Clair Obscur: Expedition 33

Antes de tudo, vale lembrar que os jogos de turno já foram declarados “mortos” inúmeras vezes ao longo das últimas décadas. Ainda assim, o gênero continua atraindo milhões de jogadores e dando origem a alguns dos RPGs mais aclamados do mercado. Para Guillaume Broche, diretor de Clair Obscur: Expedition 33, essa discussão sequer faz sentido. Em uma declaração recente, o desenvolvedor deixou claro que nunca acreditou na ideia de que sistemas de combate por turnos seriam ultrapassados ou incompatíveis com os padrões modernos da indústria.

Segundo Broche, a crítica recorrente ao gênero sempre lhe pareceu equivocada. O diretor afirmou que não entende de onde surgiu a narrativa de que jogos de turno seriam “coisa do passado”, ressaltando que, para ele, trata-se apenas de uma mecânica de gameplay, assim como qualquer outra. Ele também destacou sua afinidade com experiências mais estratégicas, chegando a citar sua paixão por jogos de tabuleiro como exemplo de que o pensamento tático continua sendo extremamente divertido e relevante.

O prazer da estratégia e do planejamento

Para o criador de Clair Obscur: Expedition 33, o verdadeiro diferencial dos jogos de turno não está simplesmente em esperar a vez de agir durante uma batalha. O que torna esse estilo tão recompensador é todo o processo de preparação que acontece antes dos confrontos mais importantes.

Broche explicou que sente uma satisfação única quando passa horas montando uma equipe, ajustando habilidades, combinando equipamentos e desenvolvendo estratégias para enfrentar desafios específicos. Quando esse planejamento finalmente é colocado à prova e funciona exatamente como o esperado, a sensação de conquista se torna muito mais intensa.
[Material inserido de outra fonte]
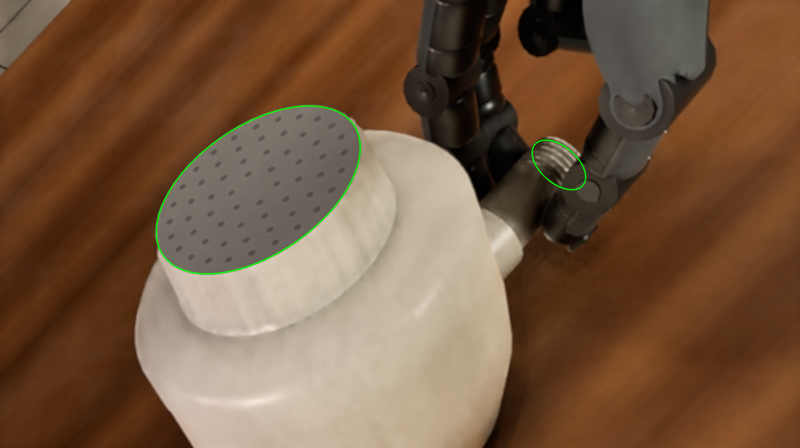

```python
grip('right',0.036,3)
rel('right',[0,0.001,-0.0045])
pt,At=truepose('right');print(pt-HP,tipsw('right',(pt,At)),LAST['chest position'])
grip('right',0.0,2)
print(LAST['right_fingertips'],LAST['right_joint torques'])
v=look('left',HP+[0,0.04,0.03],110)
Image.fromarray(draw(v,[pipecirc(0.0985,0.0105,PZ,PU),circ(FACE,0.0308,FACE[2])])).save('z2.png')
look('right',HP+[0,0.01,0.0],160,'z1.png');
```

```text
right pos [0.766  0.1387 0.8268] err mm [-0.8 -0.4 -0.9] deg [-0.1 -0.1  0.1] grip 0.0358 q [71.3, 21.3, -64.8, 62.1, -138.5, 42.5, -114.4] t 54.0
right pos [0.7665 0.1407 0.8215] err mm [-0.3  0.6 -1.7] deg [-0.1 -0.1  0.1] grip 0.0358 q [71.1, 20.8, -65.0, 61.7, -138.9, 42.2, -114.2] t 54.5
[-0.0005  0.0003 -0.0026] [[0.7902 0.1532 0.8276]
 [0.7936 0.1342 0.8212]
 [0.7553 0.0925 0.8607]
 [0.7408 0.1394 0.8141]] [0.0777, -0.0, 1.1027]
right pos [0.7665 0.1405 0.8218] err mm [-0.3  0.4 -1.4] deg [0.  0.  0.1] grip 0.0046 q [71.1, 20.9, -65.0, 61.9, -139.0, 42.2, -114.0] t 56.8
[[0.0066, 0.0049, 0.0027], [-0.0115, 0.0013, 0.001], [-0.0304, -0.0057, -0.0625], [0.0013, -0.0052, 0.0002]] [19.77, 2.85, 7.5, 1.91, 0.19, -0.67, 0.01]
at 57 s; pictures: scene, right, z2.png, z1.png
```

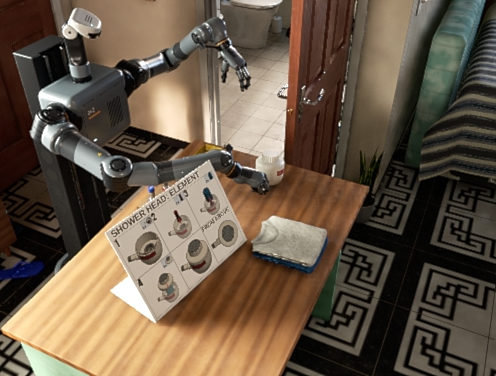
Na visão do diretor, derrotar um chefe após dezenas de horas construindo uma estratégia eficiente gera uma recompensa intelectual que poucos gêneros conseguem reproduzir. É o sentimento de ver cada decisão tomada ao longo da jornada contribuindo para um resultado positivo, criando a impressão de que o sucesso foi conquistado por meio de raciocínio e planejamento cuidadoso.
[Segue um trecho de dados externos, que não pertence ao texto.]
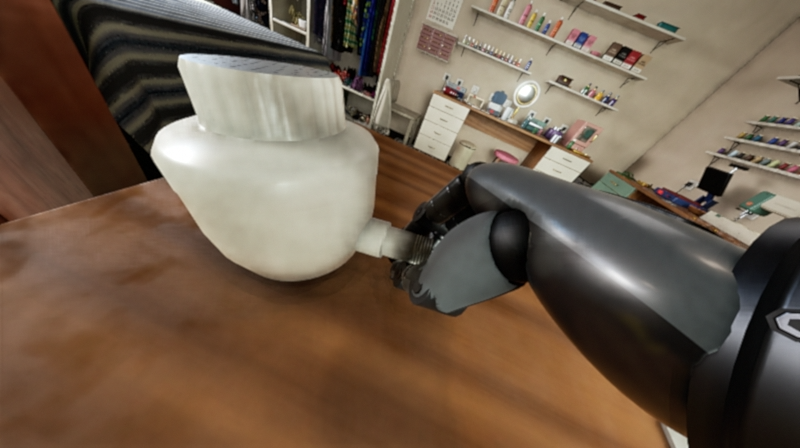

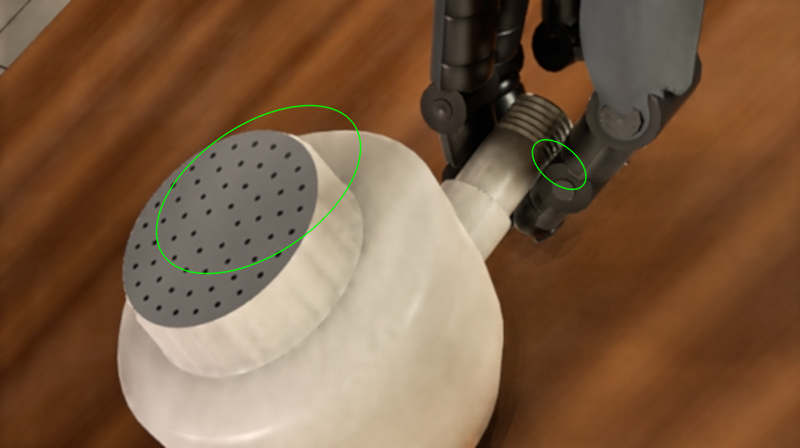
Inteligência versus reflexos

Para reforçar seu ponto de vista, Broche comparou os jogos de turno com títulos focados em ação frenética. O desenvolvedor citou Devil May Cry como exemplo de uma experiência que recompensa principalmente reflexos rápidos, coordenação motora e precisão na execução de comandos.
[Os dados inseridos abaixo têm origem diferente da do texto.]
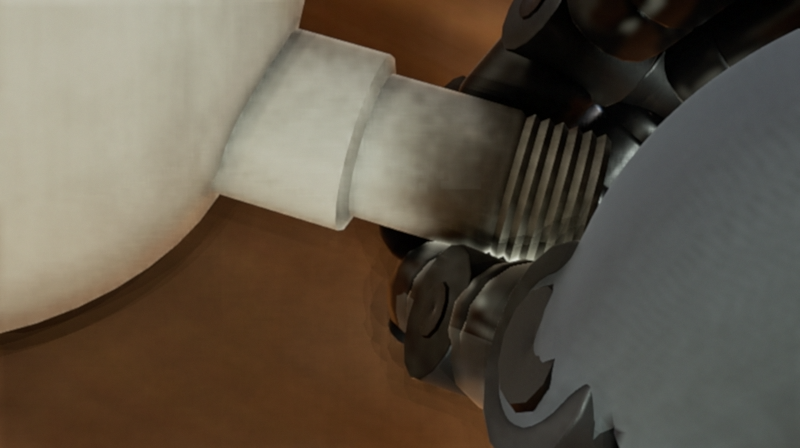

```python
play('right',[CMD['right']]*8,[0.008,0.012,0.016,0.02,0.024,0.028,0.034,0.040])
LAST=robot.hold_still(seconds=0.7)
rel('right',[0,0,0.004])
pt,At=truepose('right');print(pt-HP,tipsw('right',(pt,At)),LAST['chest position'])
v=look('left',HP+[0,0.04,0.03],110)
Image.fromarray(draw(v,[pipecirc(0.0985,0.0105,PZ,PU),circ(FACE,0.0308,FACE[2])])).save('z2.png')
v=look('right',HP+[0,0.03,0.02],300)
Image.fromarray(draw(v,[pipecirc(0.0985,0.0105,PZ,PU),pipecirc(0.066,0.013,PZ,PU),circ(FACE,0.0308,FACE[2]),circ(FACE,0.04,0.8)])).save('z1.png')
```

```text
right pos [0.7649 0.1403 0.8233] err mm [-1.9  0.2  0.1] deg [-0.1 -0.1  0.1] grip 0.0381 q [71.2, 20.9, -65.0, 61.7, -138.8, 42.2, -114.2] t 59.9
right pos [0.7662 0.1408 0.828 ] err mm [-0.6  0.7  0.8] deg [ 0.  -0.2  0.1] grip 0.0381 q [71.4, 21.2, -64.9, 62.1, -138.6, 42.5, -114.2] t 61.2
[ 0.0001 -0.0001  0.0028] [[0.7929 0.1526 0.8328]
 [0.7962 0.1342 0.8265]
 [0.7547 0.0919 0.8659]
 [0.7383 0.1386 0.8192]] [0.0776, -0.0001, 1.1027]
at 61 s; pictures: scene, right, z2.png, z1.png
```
Segundo ele, embora admire esse tipo de jogo, a sensação obtida é diferente. Em um título de ação, o jogador costuma sentir que venceu graças à sua habilidade manual. Já em um RPG por turnos, a vitória costuma transmitir a sensação de que a inteligência, a análise estratégica e a capacidade de antecipar situações foram os principais fatores para superar o desafio.

Essa diferença, na opinião do diretor, é justamente o que mantém o gênero vivo e relevante. Afinal, existem públicos distintos em busca de experiências diferentes, e nem todos procuram desafios baseados exclusivamente em velocidade de reação.

Clair Obscur reforça a força dos jogos de turno

As declarações de Guillaume Broche refletem um sentimento compartilhado por muitos fãs de RPGs estratégicos. A ideia de que combates por turnos seriam antiquados costuma ignorar a enorme profundidade tática oferecida por jogos modernos que continuam evoluindo a fórmula clássica.

Títulos recentes provaram que ainda existe um grande espaço para experiências focadas em planejamento, gerenciamento de recursos e tomada de decisões inteligentes. Nesse contexto, Clair Obscur: Expedition 33 surge como mais um exemplo de que o gênero está longe de desaparecer. Pelo contrário, seu sucesso demonstra que jogos de turno continuam capazes de conquistar novos jogadores e entregar experiências tão envolventes quanto qualquer grande produção baseada em ação em tempo real.